Confusion
I am so confused. I dated a guy off and on for 3 years. I feel I was tricked and that he was never who he said he was. I had an off feeling from the get go. He's very arrogant and emotionally stupid....meaning he doesn't handle emotion or communicate well. When we first started seeing each other it was never supposed to be a relationship. I'd just gotten out of an 8 yr relationship with my son's dad, whom cheated numorus time, one person being a best friend of mine. He was still getting over someone he was seeing who was in a relationship but chose the other person. He'd fallen for her pretty hard and I just wanted to be there for him thru his healing, we also has great sexual chemistry.
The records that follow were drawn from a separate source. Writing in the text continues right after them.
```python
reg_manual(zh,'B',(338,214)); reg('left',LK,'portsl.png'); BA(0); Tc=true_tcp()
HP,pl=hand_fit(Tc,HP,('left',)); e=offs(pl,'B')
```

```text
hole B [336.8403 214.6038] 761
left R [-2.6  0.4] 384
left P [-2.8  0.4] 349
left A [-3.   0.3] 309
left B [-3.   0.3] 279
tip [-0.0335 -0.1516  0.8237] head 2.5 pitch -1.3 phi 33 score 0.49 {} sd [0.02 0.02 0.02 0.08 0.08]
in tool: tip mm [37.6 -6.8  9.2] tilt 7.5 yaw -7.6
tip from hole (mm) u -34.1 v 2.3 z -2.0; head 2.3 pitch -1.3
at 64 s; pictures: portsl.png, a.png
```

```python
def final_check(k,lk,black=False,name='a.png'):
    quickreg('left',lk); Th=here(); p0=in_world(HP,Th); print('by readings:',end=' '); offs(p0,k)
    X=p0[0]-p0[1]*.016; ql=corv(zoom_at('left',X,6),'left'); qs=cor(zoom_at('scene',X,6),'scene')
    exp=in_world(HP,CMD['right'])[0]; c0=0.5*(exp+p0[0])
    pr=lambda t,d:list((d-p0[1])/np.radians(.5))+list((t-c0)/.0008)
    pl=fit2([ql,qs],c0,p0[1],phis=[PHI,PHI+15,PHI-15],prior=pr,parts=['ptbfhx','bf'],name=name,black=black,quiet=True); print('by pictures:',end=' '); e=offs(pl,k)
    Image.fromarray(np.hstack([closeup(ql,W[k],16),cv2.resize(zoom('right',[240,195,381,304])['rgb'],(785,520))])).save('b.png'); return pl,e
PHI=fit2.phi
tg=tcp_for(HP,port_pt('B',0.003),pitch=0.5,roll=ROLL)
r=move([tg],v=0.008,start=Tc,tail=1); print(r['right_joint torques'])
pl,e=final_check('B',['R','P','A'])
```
Well eventually he asked me to be his girlfriend. Not very long after he asked me I found out he had an Ashley Madison profile. I confronted him and he said he'd made it during one of our off periods but never deleted, I chose to forgive and try to move forward, I didn't consider the relationship to be a serious one until he got close to my son and asked that it be serious. Well eventually we broke up because things just didn't feel right, but tried to stay friends, as soon as I started seeing someone else he wanted to work it out. It got to a point he was saying he wanted to marry me and thought of my son as his own but he was always emotionally unavailable, so I called things off again, he said he didn't want to break up but when I asked to work on things he said I deserved better and that he couldn't be better but still wanted friendship and time with my son. In anger I said a lot of mean things and cut him out of our lives. I truly bet this is what's best because having him around is painful and my intuition tells me I was used and tricked. Friends and family agree but I am still confused on wether I am the bad guy. Please any advice would be greatly appreciated as I'm still struggling weeks after cutting off contact.
@kindHuman3766
This definitely would be confusing and I would feel the exact same way you are feeling right now. But one thing that I try to remind myself is to follow my gut instincts. Usually, those instincts know what our heart and brain may not be computing. It sounds like you have felt that something has been "off" with things for awhile and his back and forth is really emotionally unfair to you and your son.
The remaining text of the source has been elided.